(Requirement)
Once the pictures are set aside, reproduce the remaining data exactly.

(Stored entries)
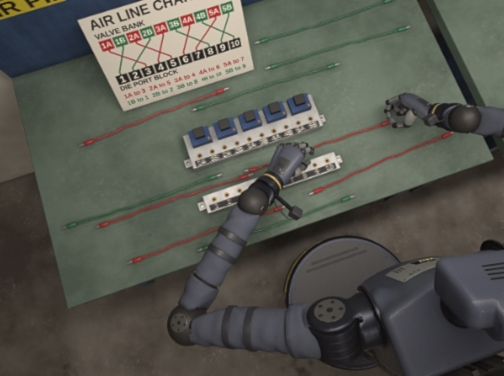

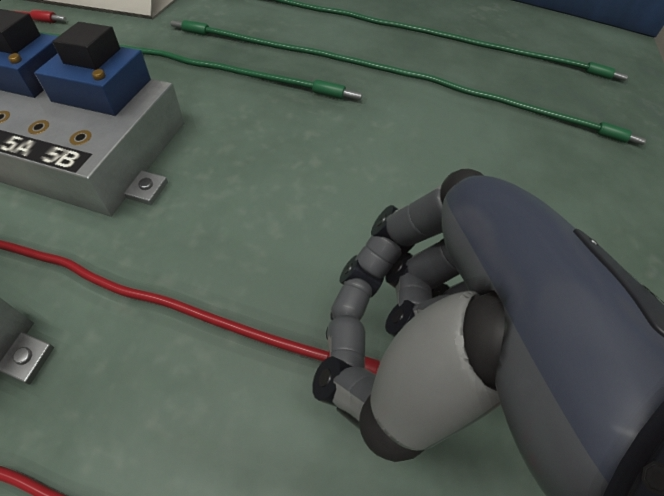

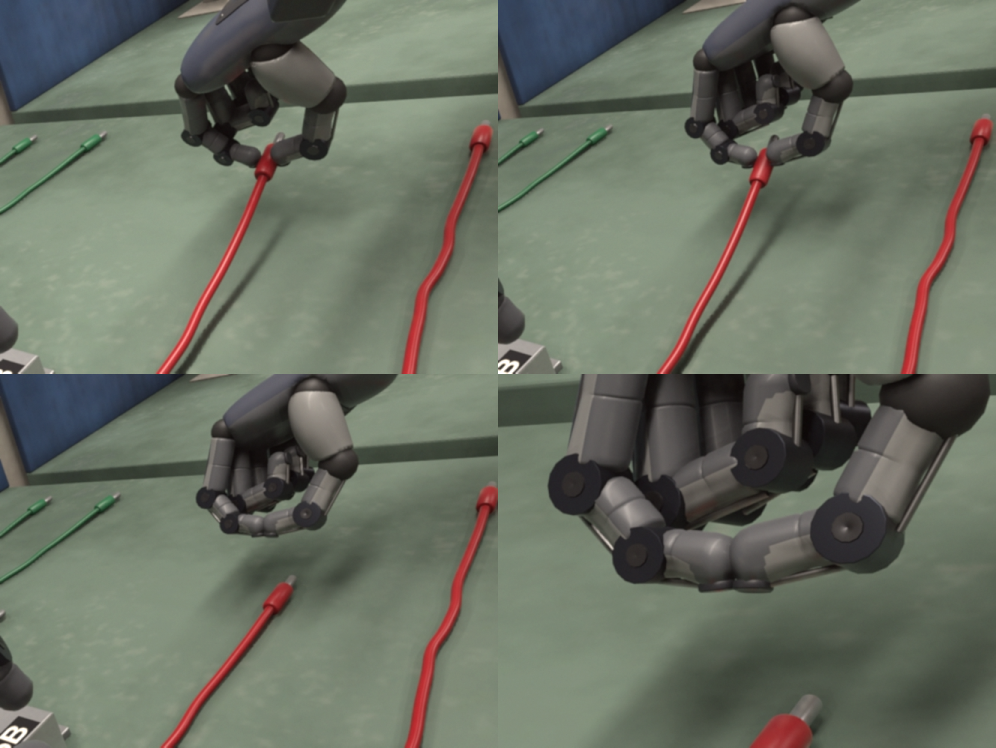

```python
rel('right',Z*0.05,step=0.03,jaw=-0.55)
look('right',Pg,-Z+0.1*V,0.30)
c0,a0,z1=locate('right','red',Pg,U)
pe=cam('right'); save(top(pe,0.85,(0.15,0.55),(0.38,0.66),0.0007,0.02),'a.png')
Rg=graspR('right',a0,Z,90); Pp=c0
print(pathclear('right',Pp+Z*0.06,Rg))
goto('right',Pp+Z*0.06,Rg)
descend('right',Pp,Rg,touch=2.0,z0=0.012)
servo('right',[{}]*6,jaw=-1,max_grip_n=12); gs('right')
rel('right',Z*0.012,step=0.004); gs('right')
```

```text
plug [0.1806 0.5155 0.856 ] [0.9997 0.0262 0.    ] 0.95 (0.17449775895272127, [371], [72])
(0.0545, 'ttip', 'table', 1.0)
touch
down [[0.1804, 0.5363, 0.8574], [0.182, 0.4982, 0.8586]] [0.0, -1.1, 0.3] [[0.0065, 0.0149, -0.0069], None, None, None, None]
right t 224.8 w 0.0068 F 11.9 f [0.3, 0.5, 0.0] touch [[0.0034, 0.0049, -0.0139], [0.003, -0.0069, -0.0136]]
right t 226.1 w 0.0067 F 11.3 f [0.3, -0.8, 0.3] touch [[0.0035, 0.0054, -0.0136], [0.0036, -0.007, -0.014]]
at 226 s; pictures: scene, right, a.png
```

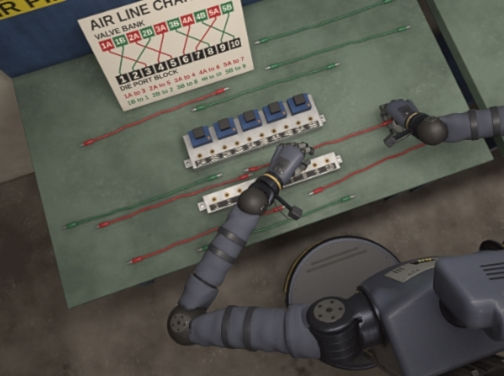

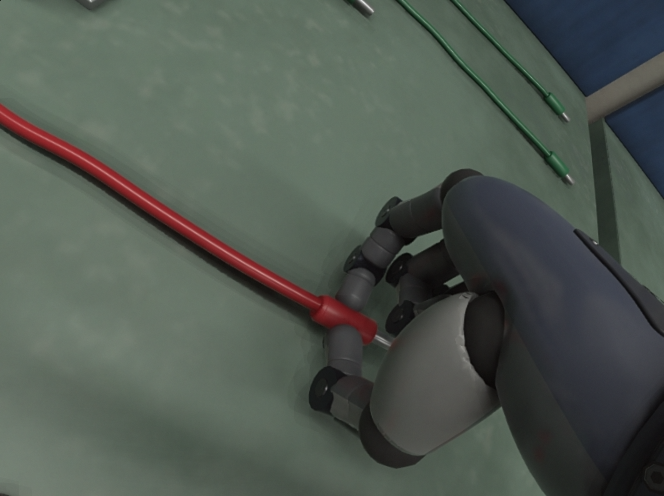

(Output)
```python
rel('right',Z*0.05,step=0.03,jaw=-0.55)
look('right',Pg,-Z+0.1*V,0.30)
c0,a0,z1=locate('right','red',Pg,U)
pe=cam('right'); save(top(pe,0.85,(0.15,0.55),(0.38,0.66),0.0007,0.02),'a.png')
Rg=graspR('right',a0,Z,90); Pp=c0
print(pathclear('right',Pp+Z*0.06,Rg))
goto('right',Pp+Z*0.06,Rg)
descend('right',Pp,Rg,touch=2.0,z0=0.012)
servo('right',[{}]*6,jaw=-1,max_grip_n=12); gs('right')
rel('right',Z*0.012,step=0.004); gs('right')
```

```text
plug [0.1806 0.5155 0.856 ] [0.9997 0.0262 0.    ] 0.95 (0.17449775895272127, [371], [72])
(0.0545, 'ttip', 'table', 1.0)
touch
down [[0.1804, 0.5363, 0.8574], [0.182, 0.4982, 0.8586]] [0.0, -1.1, 0.3] [[0.0065, 0.0149, -0.0069], None, None, None, None]
right t 224.8 w 0.0068 F 11.9 f [0.3, 0.5, 0.0] touch [[0.0034, 0.0049, -0.0139], [0.003, -0.0069, -0.0136]]
right t 226.1 w 0.0067 F 11.3 f [0.3, -0.8, 0.3] touch [[0.0035, 0.0054, -0.0136], [0.0036, -0.007, -0.014]]
at 226 s; pictures: scene, right, a.png
```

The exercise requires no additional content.